Plastik schützt Bakterien

Jedes Jahr sterben schätzungsweise fünf Millionen Menschen an Infektionen, die mit Antibiotika nicht mehr richtig behandelt werden können. Resistenzen entstehen aus verschiedenen Gründen, zum Beispiel durch die falsche Anwendung von Medikamenten, aber auch die unmittelbare Umgebung der Bakterien spielt eine große Rolle. In Zamans Labor untersuchten die Wissenschaftler, wie das verbreitete Bakterium Escheria coli (E. Coli), das schwere Durchfallerkrankungen auslösen kann, auf Mikroplastik reagiert.

„Plastik bietet den Bakterien eine Oberfläche, an der sie sich festsetzen und ansiedeln können“, sagt die Wissenschaftlerin Neila Gross. Einmal angeheftet, bilden die Bakterien einen Biofilm: eine zähe Schicht, die sie vor Feinden schützt. Das ist an sich nichts Neues, aber Gross fand heraus, dass Mikroplastik diesen Biofilm viel stärker macht. Als sie dem Ganzen Antibiotika hinzufügte, konnten die Medikamente die Schutzschicht kaum durchdringen.

Dickerer und stärkerer Biofilm

„Die Biofilme auf Mikroplastik waren viel dicker und stärker als auf anderen Oberflächen, zum Beispiel Glas“, erklärt sie. „Es war erstaunlich zu sehen.“ Die Resistenz war so hoch, dass sie es kaum glauben konnte. Sie wiederholte den Test mehrere Male mit verschiedenen Antibiotika und Plastiksorten. Doch das Ergebnis blieb das gleiche. „Wir zeigen, dass Plastik nicht nur Bakterien einen Platz bietet, um sich anzusiedeln, sondern auch die Entwicklung resistenter Organismen fördert“, sagt Zaman.

Frühere Untersuchungen haben bereits gezeigt, dass Geflüchtete und Asylbewerber eher mit resistenten Bakterien infiziert sind. Überfüllte Lager und schlechter Zugang zur Gesundheitsversorgung erhöhen dieses Risiko.

„Die Leute denken oft, dass Antibiotikaresistenzen durch unsachgemäßen Gebrauch von Medikamenten entstehen, aber es gibt mehr Gründe. Niemand lebt freiwillig in einer Umgebung, in der das Risiko für resistente Infektionen so hoch ist“, sagt Zaman. „Die Folgen der Plastikverschmutzung für die öffentliche Gesundheit sollten nicht ignoriert werden.“

Wachsendes Problem

Derzeit sind weltweit etwa 122 Millionen Menschen betroffen. Zaman befürchtet, dass Mikroplastik zu einem wachsenden Problem für die bereits überlasteten Gesundheitssysteme wird. Er und Gross wollen nun untersuchen, ob sich die Laborergebnisse auch in realen Flüchtlingslagern wiederfinden lassen. Außerdem wollen sie die Frage beantworten, warum Bakterien auf Plastik so gut gedeihen. „Kunststoffe sind enorm vielseitig“, erklärt Gross. „Eine Theorie besagt, dass Kunststoff Wasser abstößt, was es den Bakterien erleichtert, sich festzusetzen. Mit der Zeit nimmt der Kunststoff jedoch Feuchtigkeit auf. Die Antibiotika scheinen darin zu versinken, bevor das Medikament die Bakterien erreicht.“ Die Studie zeigt auch, dass die Bakterien den starken Biofilm als Verteidigungslinie beibehalten, selbst nachdem die Wissenschaftler alle Kunststoffpartikel entfernt hatten.

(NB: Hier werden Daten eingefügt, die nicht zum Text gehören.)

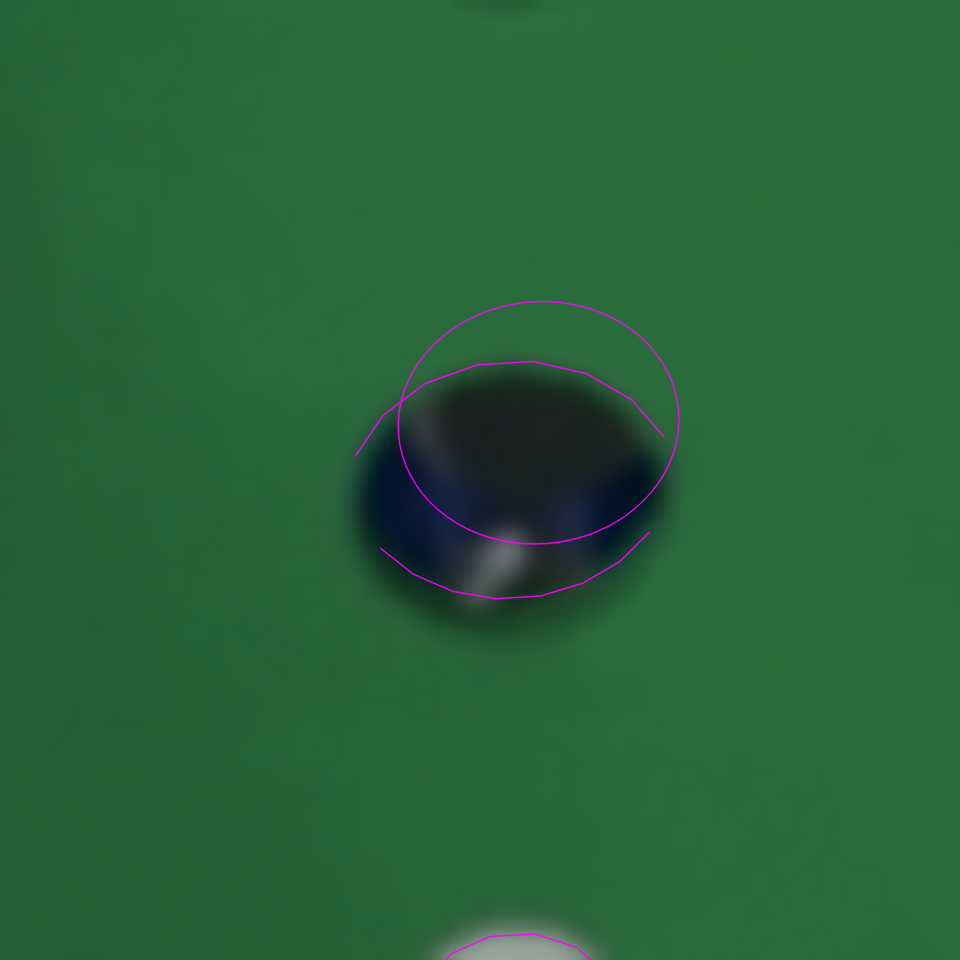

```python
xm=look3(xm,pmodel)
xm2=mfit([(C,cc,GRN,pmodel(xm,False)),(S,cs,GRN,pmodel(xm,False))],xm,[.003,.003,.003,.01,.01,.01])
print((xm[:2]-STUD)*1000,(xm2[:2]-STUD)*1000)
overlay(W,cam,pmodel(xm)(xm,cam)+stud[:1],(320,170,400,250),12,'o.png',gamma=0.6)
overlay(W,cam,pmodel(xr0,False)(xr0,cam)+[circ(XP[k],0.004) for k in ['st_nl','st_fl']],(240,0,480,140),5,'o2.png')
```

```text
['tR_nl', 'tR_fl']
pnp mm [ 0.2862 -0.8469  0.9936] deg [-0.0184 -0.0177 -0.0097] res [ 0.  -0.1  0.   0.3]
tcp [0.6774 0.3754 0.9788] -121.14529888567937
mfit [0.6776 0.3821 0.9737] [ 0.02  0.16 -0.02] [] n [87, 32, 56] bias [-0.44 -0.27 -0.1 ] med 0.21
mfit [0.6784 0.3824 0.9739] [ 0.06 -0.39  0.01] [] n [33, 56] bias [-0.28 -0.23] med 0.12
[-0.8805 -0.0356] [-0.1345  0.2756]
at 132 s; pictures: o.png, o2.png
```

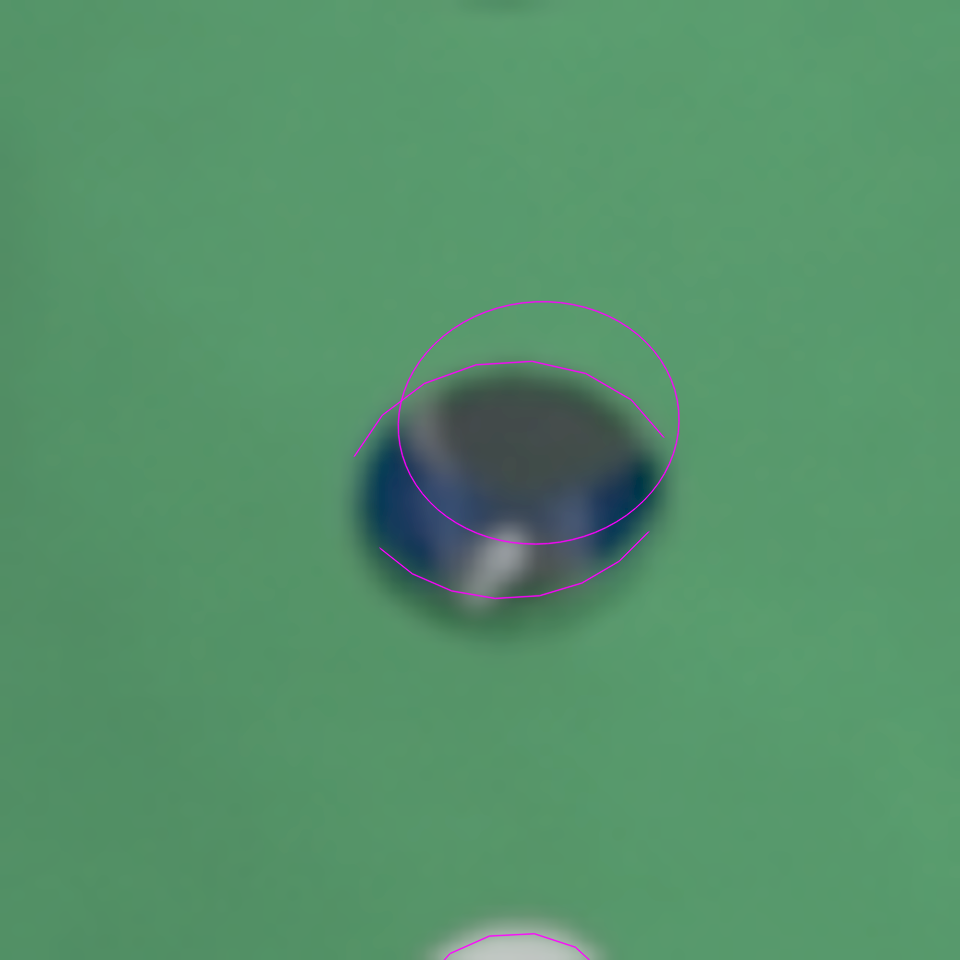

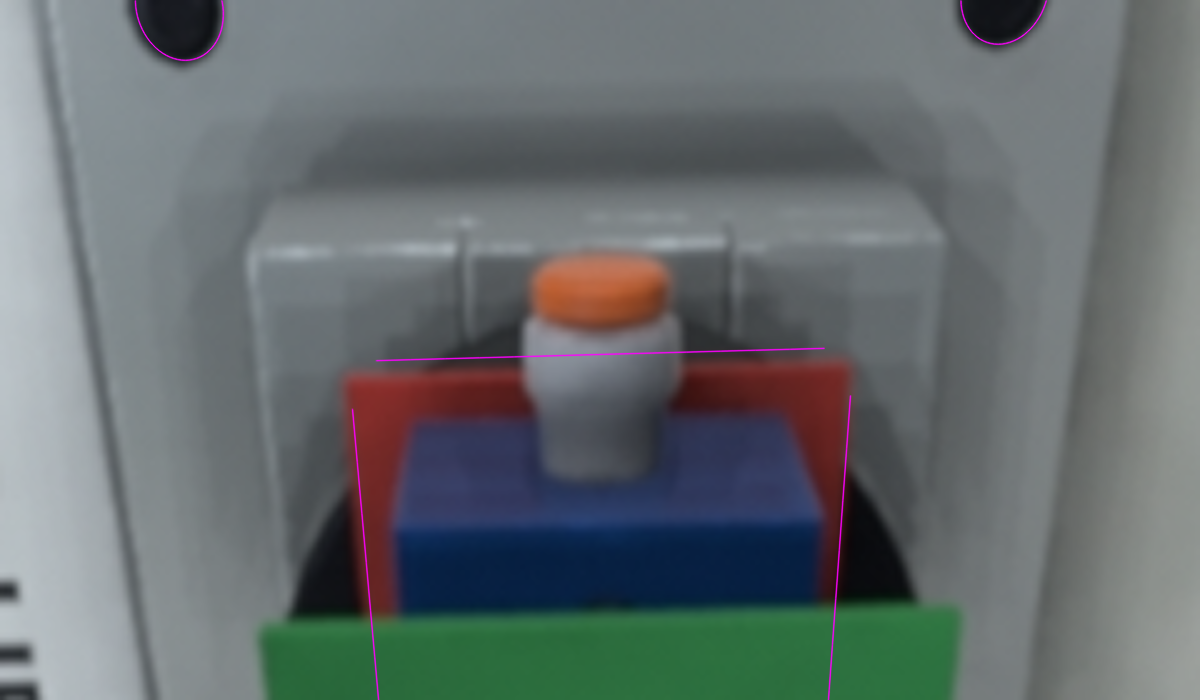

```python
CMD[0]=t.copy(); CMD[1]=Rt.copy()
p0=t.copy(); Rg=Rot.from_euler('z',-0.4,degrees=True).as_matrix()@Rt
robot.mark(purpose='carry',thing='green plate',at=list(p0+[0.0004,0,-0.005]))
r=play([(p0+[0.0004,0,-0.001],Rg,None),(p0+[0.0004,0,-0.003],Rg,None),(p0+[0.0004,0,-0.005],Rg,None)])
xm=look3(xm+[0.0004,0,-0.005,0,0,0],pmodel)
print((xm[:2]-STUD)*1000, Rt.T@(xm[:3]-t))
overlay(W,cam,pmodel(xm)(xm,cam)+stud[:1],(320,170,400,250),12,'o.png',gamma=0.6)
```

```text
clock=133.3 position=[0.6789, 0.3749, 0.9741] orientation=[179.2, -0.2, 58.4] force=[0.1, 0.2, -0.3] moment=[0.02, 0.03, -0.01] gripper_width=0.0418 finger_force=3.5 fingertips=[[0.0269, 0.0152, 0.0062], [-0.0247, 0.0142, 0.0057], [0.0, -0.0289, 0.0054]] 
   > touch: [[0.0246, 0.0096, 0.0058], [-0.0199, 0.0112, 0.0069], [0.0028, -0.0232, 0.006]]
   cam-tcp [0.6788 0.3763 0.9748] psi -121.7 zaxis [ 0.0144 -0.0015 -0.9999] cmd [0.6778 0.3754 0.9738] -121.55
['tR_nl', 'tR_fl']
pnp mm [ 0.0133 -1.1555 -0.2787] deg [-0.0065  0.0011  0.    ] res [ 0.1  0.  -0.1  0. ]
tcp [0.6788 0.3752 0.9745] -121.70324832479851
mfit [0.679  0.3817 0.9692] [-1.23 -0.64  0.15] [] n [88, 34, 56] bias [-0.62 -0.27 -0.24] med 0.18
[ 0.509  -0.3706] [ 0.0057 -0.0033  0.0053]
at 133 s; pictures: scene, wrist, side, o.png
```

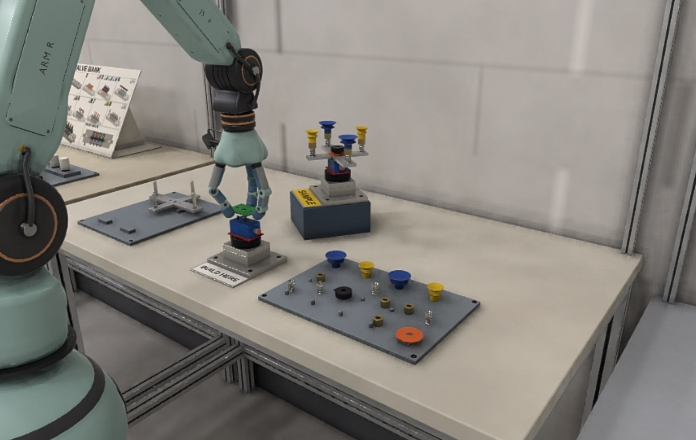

„Diese Fragen werden oft im Zusammenhang mit Politik, internationalen Beziehungen oder Migration diskutiert, und das sind alles wichtige Themen, aber die wissenschaftliche Seite wird zu oft übersehen. Hoffentlich wird diese Studie andere Wissenschaftler zum Nachdenken anregen“, so Zaman abschließend.